Thought is the prevention for most blunders

August 25, 2011 

"When our son-in-law, Salvador, visited the United States for the first time, we drove around my hometown to show him a bit of Middle America. Nearing my bank, I remembered that I needed some cash and entered the lane for the ATM machine," writes psychologist Madeline Van Hecke in her book, "Blind Spots."

"While we waited for the transaction to be processed, I gestured toward the monitor and bragged to Salvador, 'We've become more sensitive to the needs of handicapped people in the United States. See the directions for the ATM machine written in Braille?'

"I was feeling proud of the sensitivity our bank demonstrated with this feature. Salvador laughed at me.

" 'What's so funny?' I asked with irritation.

'How many blind drivers do you have in this city?' he replied.

"The Braille instructions that I had pointed out with such pride just moments earlier now appeared totally idiotic."

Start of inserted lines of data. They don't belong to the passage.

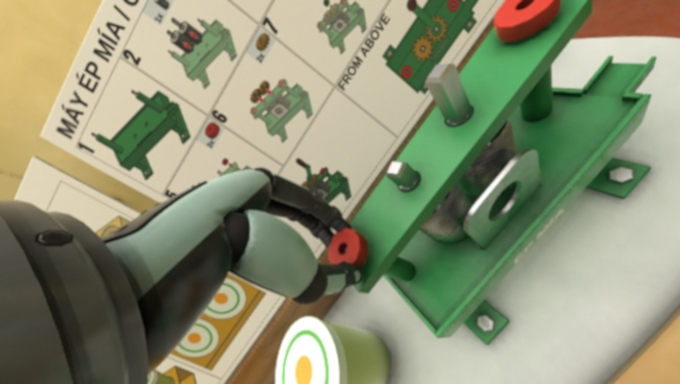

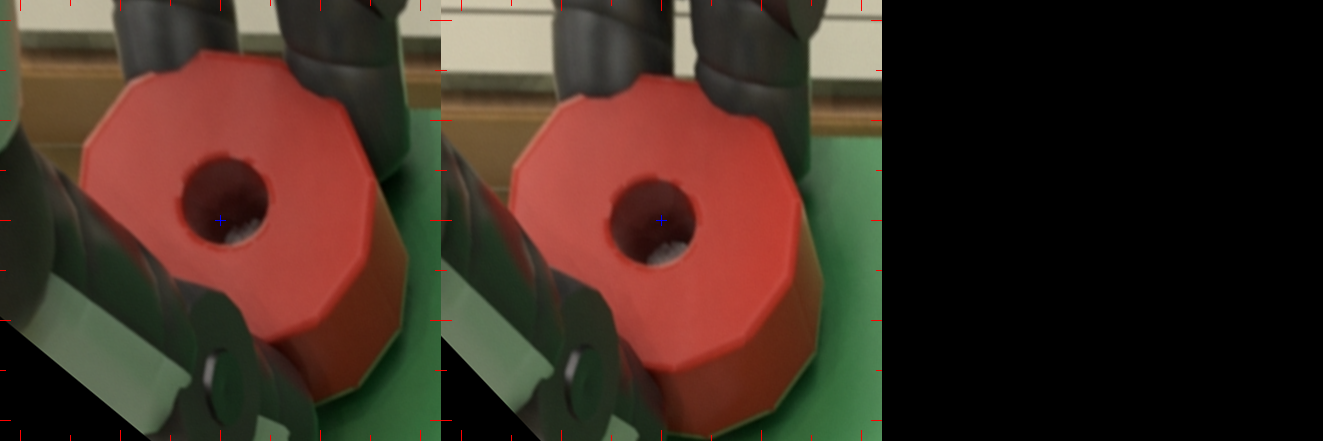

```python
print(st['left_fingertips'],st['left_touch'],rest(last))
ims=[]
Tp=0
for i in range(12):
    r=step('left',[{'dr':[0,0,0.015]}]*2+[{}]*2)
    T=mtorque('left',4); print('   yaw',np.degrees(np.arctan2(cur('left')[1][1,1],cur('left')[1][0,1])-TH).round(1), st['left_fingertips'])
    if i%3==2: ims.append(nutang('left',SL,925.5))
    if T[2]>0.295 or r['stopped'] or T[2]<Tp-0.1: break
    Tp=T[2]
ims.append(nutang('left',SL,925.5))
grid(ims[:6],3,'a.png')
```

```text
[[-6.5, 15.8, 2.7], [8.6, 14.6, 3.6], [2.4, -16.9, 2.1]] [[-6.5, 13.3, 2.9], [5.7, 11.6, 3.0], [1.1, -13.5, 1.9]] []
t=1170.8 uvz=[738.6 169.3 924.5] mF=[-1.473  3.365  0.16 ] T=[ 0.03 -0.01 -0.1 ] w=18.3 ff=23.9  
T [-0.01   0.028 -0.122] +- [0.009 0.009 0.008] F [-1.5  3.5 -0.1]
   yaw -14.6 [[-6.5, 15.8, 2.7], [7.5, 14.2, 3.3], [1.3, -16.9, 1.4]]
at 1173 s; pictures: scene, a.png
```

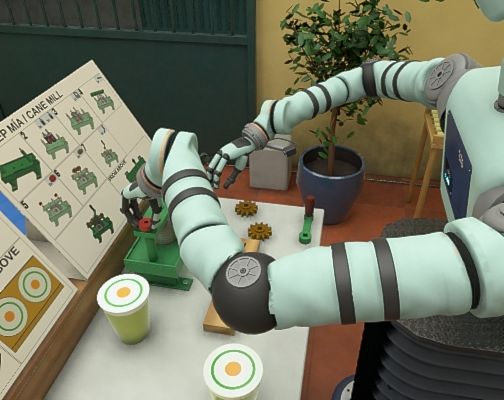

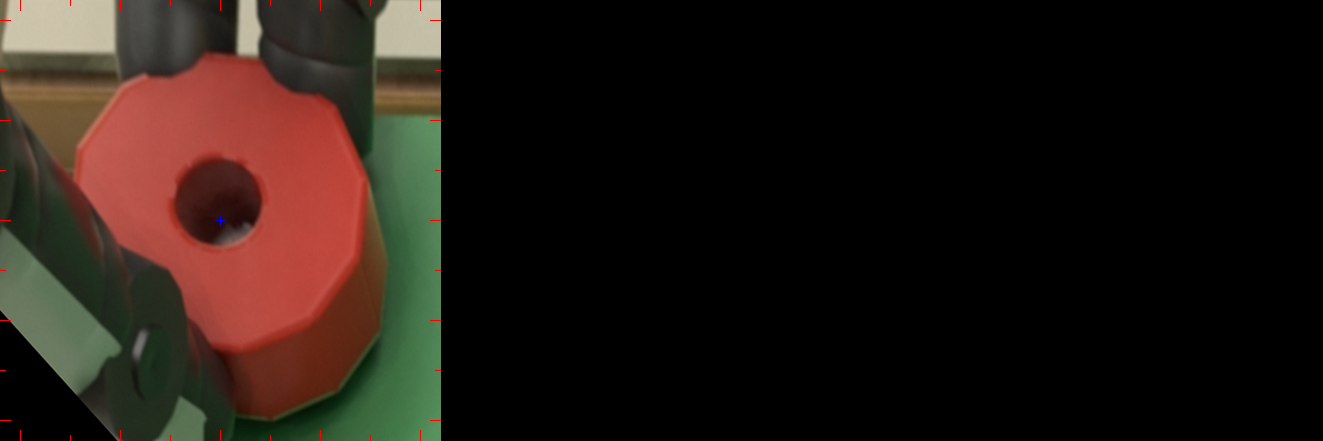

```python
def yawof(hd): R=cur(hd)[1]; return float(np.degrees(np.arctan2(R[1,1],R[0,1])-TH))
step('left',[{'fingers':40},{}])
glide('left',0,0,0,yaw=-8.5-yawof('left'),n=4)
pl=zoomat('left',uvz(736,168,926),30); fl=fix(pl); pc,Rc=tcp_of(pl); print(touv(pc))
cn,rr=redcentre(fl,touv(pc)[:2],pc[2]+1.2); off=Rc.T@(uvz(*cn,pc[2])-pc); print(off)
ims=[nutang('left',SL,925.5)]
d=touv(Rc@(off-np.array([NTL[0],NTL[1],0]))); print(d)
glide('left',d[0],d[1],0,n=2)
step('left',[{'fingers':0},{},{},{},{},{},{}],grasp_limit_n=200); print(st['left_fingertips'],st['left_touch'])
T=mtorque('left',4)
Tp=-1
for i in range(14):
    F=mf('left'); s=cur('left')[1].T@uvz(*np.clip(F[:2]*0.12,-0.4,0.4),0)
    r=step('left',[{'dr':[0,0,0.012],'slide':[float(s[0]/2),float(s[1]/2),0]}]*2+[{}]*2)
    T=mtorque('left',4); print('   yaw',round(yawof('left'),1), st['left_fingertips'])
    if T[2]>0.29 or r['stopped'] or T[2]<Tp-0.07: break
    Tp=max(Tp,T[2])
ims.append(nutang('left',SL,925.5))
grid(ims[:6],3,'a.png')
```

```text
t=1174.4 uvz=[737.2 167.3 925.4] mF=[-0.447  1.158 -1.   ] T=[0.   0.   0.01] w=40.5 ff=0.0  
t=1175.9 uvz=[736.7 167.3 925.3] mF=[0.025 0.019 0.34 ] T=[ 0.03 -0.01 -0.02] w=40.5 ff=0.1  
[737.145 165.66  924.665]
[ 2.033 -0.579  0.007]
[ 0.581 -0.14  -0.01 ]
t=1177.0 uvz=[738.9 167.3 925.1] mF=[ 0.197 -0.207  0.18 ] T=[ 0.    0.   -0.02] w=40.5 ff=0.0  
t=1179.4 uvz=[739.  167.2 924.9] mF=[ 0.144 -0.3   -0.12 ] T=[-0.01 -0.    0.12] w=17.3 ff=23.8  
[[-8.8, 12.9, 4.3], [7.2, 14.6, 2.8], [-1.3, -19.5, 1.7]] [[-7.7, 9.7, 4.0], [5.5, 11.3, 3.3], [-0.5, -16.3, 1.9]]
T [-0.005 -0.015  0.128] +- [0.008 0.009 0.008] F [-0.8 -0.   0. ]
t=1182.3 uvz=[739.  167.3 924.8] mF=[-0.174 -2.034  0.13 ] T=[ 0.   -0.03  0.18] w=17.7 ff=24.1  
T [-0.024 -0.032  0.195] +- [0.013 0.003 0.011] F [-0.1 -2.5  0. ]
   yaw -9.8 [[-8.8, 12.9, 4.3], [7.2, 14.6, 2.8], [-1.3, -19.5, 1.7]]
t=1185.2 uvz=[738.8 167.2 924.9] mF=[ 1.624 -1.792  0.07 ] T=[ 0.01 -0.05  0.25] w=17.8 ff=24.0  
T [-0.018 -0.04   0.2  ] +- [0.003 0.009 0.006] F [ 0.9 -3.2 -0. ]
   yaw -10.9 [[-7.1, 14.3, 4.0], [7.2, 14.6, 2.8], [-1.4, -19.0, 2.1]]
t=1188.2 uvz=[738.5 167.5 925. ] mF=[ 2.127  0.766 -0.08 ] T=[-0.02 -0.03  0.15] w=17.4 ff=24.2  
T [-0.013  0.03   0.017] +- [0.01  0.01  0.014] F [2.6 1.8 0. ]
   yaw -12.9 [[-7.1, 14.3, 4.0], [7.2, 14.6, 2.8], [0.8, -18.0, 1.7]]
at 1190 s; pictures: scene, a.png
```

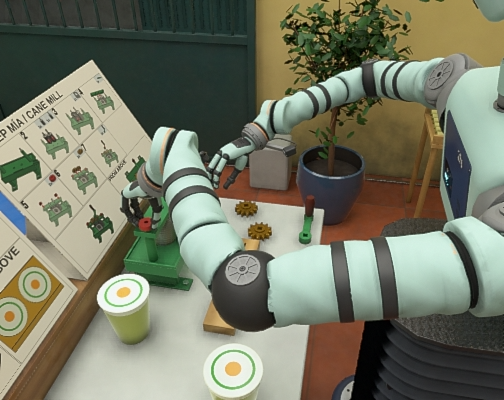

She grasped at straws, arguing that a sighted driver could be driving a blind person to the bank, but she knew deep down, she confesses, that it didn't make much sense to have Braille instructions at a bank drive-through. It does make sense to use Braille to mark the floors in an elevator.

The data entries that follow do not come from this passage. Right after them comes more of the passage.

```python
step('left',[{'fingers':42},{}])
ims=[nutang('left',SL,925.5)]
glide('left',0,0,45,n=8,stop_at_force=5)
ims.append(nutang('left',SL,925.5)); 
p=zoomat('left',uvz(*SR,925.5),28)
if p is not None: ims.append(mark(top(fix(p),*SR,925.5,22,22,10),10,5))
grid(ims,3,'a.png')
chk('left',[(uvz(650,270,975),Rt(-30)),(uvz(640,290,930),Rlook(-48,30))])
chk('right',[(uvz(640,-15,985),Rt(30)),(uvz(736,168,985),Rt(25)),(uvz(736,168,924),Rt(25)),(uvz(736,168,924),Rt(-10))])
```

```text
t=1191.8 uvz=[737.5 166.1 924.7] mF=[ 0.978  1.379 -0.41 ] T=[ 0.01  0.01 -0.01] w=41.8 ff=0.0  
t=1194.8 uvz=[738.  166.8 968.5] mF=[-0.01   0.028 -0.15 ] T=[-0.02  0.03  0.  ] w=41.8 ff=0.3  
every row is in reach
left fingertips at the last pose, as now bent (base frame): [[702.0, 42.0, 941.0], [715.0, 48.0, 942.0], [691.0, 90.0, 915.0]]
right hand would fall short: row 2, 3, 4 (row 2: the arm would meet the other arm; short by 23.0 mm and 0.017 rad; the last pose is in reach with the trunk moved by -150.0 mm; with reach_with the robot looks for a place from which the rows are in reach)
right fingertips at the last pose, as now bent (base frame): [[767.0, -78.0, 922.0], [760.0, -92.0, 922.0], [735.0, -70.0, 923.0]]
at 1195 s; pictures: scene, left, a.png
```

She felt foolish. Salvador's point was so obvious. How could she, a highly educated Ph.D., have missed it?

Most of the time our minds work pretty well. But sometimes smart people do stupid things, she points out. We have a systematic set of "blind spots" in our minds like the blind spots in our cars.

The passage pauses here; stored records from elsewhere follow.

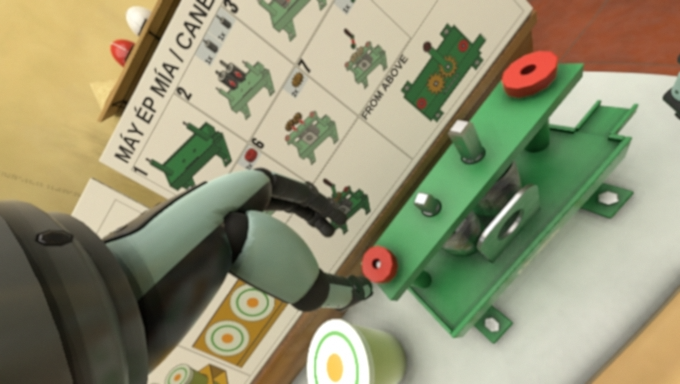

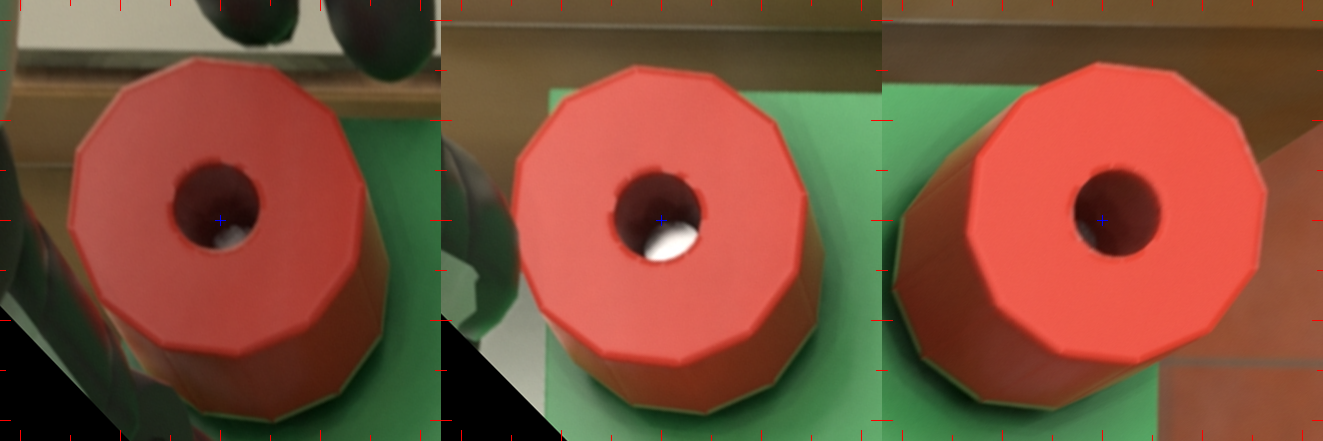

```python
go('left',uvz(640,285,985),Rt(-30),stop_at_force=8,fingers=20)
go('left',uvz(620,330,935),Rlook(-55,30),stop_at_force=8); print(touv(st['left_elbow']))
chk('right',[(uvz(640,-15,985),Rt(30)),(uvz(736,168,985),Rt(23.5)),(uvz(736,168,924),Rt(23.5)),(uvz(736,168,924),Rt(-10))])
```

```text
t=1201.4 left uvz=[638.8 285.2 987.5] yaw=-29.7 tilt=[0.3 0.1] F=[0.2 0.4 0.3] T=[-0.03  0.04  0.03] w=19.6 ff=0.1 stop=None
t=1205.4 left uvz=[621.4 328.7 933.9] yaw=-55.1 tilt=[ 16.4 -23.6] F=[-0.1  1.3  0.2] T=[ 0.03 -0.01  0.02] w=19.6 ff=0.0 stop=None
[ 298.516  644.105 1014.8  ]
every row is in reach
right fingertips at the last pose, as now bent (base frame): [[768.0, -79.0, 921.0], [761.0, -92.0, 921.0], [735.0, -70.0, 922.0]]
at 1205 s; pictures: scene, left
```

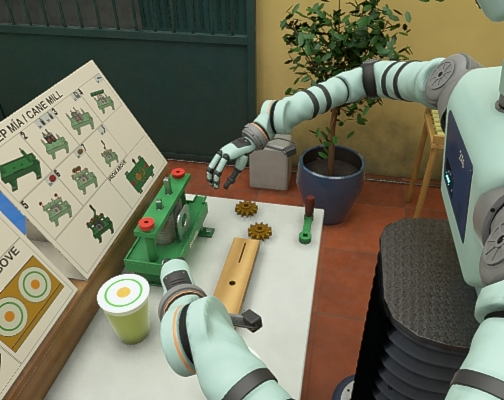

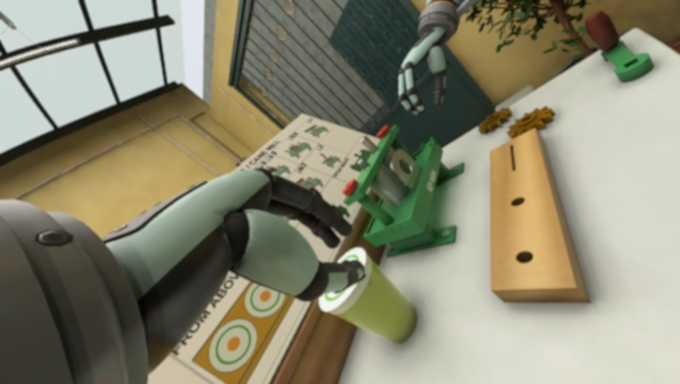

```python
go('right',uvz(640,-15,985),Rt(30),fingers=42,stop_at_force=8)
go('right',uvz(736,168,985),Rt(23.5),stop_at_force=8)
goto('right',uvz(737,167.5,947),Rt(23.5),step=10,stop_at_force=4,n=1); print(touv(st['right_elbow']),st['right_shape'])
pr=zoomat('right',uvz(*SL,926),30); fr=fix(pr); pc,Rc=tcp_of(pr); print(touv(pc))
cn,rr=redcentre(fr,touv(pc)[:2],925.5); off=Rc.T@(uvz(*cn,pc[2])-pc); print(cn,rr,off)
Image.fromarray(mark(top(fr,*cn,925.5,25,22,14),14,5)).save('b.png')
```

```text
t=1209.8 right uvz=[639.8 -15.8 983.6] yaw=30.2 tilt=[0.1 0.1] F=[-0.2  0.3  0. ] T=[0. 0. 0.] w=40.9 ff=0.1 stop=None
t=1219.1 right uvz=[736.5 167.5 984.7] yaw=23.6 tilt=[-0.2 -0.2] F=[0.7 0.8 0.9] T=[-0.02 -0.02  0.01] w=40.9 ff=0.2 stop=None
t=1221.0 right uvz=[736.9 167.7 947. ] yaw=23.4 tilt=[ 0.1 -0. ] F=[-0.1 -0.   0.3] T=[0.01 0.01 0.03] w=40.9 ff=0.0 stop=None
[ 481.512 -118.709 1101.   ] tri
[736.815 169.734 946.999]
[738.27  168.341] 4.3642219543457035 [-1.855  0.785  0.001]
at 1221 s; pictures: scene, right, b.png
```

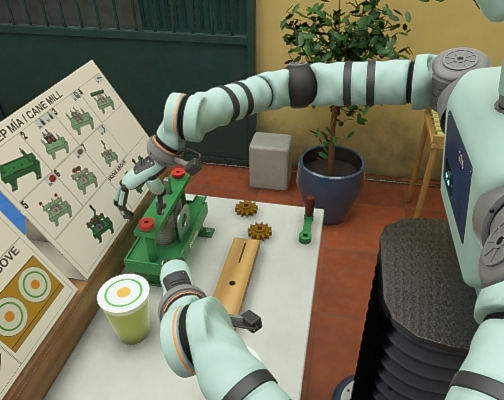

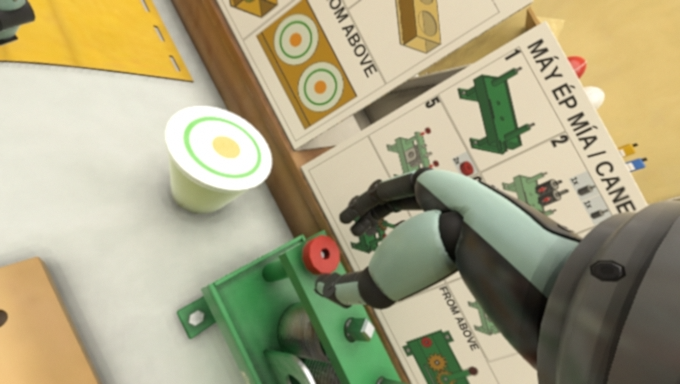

We are amused by cartoons like "Dilbert," which make them obvious and exaggerate them: "As of tomorrow, employees will only be able to access the building using individual security cards. Pictures will be taken next Wednesday and employees will receive their cards in two weeks."

But even in easy tests of mental reasoning, we often fail to be logical. Psychologists Benjamin Connell and M.D. Braine in an article in Developmental Psychology did an interesting experiment that shows how easy it is to make a mistake.

Try it yourself. I flunked it the first time.

The researchers held a box and told the person being tested, "If there's a cat in the box, there's also an apple in the box."

Next he would look in the box himself and say, "There's a cat in the box. Is an orange in the box?"

Half of the adults answered "no." They had failed to grasp the simple point that an orange could be in the box, not just an apple and a cat.

After a number of similar examples, the adults caught on. But the experiments had to present such problems five times on average before they did.

Curiously, 4-year-olds solved this type of problem as well as the adults did.

That a child can reason in some situations as well as an adult makes the adult's mistakes more intriguing.

One of the blind spots Van Hecke identifies is the way we are "lulled by everyday life." We don't stop and think, like the example of the Braille sign in a drive-by bank. Sure, the law may insist that we use Braille in some situations. But we don't ordinarily notice that these practices make no sense.

Another type of blind spot is rushing in to solve a problem without "stopping to think." That's what happened to so many adults in the cat-apple-orange experiment. Adults rarely have to solve such straightforward logical puzzles.

How can we avoid such intellectual blunders? First, be aware of the errors you are prone to, says Van Hecke. Car manufacturers, for example, routinely put a warning on the side-view mirrors, "Objects may be closer than they appear."

We don't need such warnings most of the time. Indeed, if you Google "blind spots cars," you can find ways to minimize the blind spots. We can usually rely on experience, expertise and, yes, often our intuition to solve problems. But when we have important problems to solve, Van Hecke's work shows, we need to step back, take our time, and carefully think.


Judith Kleinfeld, who holds a doctorate from Harvard, is professor of psychology emeritus at the University of Alaska Fairbanks.